面向机器人触力觉感知的磁场解析与仿真

为了探究适用于柔性机器人触力觉感知装置的磁场计算方法,利用弹性橡胶与霍尔器件设计带有凸起结构的感知装置. 利用环式Halbach阵列的磁场方程,对形变后装置的磁场进行计算. 为了验证所提出的计算方法,基于COMSOL Multiphysics平台构建并求解不同形变下感知装置的有限元仿真模型. 通过对比理论计算结果与模型仿真结果,验证了所提出的计算方法在不同形变下均有较好的适用性. 进一步的数据拟合表明,随着仿真网络的不断细化,仿真值逐渐逼近理论值,最小误差为3.18%,证明二者具有较高的一致性.
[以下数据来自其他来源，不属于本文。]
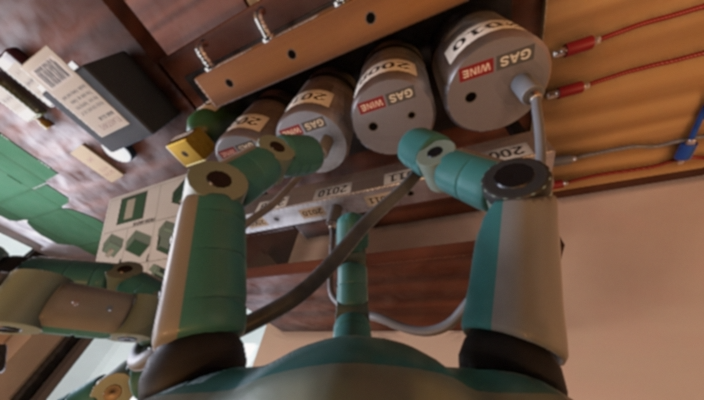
Analysis and simulation of magnetic field for robot tactile perception

A sensing device with a convex structure was designed using elastic rubber and Hall devices, in order to explore the magnetic field calculation method suitable for the flexible tactile sensing device. The magnetic field generated by the deformed device was then calculated based on the magnetic equation of the Halbach cylinder. To further verify the proposed calculation method, finite element simulation models of the sensing device under different deformations were constructed and solved based on the COMSOL Multiphysics platform. Comparing the calculation results with the simulation results shows that the proposed calculation method has great applicability under different deformations. Moreover, data fitting demonstrates that the simulation value gradually approaches the theoretical value with the continuous refinement of the simulation network. The minimum error was 3.18%, proving the high consistency between the simulated value and the theoretical value.